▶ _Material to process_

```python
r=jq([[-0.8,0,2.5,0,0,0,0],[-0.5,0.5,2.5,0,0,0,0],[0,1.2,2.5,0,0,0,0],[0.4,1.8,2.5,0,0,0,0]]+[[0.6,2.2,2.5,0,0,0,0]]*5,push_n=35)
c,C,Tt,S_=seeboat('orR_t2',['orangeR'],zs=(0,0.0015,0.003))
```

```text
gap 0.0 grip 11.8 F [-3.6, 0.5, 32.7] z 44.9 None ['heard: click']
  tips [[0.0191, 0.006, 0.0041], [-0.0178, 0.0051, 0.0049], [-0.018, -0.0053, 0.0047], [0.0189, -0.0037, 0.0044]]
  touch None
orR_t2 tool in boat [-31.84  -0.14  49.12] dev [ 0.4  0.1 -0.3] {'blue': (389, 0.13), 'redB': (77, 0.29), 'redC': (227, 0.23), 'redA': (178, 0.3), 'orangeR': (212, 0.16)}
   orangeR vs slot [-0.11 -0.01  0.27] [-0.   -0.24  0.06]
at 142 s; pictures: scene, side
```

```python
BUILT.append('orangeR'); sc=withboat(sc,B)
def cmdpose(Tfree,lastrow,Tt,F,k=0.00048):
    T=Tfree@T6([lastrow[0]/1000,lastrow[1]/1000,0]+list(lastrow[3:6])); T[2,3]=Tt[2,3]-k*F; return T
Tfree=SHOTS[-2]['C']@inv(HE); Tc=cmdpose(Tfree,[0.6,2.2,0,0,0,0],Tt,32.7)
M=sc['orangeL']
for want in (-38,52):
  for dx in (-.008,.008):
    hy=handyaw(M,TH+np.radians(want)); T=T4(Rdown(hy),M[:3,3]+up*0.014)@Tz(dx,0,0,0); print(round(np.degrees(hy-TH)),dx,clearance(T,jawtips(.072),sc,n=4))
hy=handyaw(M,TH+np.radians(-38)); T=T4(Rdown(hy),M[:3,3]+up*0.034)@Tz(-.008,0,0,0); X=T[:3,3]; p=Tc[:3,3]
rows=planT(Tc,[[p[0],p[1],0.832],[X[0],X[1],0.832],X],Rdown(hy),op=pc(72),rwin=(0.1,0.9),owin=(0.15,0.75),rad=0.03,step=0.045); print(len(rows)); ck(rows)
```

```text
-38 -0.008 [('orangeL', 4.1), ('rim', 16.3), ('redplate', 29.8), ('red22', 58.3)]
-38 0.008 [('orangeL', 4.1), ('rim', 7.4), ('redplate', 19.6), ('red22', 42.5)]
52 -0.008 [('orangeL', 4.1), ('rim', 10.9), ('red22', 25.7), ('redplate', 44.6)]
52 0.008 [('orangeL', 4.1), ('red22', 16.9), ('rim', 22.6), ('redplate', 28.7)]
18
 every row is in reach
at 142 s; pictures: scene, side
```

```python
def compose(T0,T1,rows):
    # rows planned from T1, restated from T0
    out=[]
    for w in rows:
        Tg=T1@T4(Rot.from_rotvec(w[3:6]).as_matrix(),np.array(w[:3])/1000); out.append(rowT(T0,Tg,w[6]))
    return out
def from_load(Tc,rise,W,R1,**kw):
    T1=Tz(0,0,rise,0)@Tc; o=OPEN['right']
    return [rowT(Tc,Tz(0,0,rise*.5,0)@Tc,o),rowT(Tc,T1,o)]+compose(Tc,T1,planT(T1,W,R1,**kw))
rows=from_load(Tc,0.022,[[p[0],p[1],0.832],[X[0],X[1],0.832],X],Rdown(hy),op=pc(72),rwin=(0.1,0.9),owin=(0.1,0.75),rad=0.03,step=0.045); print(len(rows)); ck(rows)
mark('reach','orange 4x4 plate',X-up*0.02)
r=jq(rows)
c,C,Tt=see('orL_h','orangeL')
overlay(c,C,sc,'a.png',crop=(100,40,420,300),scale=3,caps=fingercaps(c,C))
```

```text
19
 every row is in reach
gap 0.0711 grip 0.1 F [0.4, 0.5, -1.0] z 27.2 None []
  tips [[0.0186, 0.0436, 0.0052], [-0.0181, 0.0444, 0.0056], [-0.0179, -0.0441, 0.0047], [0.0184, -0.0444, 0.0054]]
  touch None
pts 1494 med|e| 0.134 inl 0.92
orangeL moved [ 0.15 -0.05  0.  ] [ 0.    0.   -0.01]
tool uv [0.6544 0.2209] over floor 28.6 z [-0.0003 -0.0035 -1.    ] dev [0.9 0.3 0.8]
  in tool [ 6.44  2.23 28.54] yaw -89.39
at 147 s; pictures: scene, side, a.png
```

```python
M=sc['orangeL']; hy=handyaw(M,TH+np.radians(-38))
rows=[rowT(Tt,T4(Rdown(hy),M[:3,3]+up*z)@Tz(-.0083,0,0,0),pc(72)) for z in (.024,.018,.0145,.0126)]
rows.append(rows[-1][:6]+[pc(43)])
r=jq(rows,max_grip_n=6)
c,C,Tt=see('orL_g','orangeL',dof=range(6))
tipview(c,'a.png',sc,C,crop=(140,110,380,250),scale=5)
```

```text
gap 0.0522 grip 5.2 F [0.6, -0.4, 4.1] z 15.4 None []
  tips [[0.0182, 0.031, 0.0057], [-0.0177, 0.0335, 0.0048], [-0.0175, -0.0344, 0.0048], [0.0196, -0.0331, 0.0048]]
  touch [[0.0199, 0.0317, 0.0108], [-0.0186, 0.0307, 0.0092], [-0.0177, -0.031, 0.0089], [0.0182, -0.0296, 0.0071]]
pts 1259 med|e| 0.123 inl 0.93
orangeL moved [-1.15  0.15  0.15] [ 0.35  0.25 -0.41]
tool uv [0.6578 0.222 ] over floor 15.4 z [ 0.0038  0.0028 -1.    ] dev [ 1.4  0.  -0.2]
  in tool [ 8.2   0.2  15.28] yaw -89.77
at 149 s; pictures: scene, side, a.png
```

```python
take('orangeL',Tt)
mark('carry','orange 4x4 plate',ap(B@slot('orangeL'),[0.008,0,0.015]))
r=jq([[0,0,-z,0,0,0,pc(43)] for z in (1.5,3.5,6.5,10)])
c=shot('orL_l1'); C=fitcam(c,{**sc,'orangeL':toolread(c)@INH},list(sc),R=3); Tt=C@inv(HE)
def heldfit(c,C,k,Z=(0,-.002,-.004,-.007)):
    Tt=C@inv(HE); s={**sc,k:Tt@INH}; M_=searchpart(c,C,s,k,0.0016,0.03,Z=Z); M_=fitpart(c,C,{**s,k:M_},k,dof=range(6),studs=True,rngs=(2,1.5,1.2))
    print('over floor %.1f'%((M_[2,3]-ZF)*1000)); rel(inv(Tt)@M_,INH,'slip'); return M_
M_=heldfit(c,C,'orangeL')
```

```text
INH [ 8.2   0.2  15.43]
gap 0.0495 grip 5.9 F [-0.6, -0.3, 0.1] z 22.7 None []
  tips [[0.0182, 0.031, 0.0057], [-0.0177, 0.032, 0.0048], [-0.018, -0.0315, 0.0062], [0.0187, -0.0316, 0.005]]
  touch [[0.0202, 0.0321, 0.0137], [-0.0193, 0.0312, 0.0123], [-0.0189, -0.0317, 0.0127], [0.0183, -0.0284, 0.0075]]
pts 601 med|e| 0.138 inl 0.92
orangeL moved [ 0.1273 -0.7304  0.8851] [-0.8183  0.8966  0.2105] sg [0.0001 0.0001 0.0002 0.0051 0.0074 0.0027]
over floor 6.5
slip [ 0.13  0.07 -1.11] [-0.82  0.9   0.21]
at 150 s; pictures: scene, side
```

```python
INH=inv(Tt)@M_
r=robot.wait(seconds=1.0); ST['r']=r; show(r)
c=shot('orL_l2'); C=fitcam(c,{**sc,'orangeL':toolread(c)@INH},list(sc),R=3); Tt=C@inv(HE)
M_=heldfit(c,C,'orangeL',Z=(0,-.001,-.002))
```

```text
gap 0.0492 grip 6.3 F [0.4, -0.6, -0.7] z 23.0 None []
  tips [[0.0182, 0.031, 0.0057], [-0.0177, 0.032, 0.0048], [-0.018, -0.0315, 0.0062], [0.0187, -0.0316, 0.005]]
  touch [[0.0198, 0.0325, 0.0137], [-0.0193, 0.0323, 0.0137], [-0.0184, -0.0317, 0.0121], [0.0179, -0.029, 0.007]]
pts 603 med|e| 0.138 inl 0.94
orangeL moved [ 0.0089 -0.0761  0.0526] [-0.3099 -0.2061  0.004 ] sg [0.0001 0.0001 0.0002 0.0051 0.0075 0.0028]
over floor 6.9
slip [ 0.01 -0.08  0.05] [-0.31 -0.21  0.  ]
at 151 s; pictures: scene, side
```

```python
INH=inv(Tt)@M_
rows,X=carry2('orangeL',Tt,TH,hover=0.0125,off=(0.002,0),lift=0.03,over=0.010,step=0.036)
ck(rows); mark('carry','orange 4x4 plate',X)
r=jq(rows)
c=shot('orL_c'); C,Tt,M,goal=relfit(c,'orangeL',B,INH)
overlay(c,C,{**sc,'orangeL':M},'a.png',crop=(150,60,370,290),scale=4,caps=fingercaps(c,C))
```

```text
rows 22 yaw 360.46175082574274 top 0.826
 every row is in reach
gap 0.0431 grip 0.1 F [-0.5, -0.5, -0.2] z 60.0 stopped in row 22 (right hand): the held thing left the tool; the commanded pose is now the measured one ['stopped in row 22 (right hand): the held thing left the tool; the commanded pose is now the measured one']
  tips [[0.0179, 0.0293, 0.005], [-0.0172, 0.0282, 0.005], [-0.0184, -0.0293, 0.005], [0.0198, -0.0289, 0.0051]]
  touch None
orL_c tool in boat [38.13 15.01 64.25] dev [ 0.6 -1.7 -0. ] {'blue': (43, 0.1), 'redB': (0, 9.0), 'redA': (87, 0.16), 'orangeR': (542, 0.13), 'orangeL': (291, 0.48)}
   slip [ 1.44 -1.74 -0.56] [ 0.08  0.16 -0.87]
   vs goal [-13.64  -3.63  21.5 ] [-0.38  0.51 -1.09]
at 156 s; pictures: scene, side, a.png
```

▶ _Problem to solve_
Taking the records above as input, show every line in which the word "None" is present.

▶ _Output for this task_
gap 0.0 grip 11.8 F [-3.6, 0.5, 32.7] z 44.9 None ['heard: click']
  touch None
gap 0.0711 grip 0.1 F [0.4, 0.5, -1.0] z 27.2 None []
  touch None
gap 0.0522 grip 5.2 F [0.6, -0.4, 4.1] z 15.4 None []
gap 0.0495 grip 5.9 F [-0.6, -0.3, 0.1] z 22.7 None []
gap 0.0492 grip 6.3 F [0.4, -0.6, -0.7] z 23.0 None []
  touch None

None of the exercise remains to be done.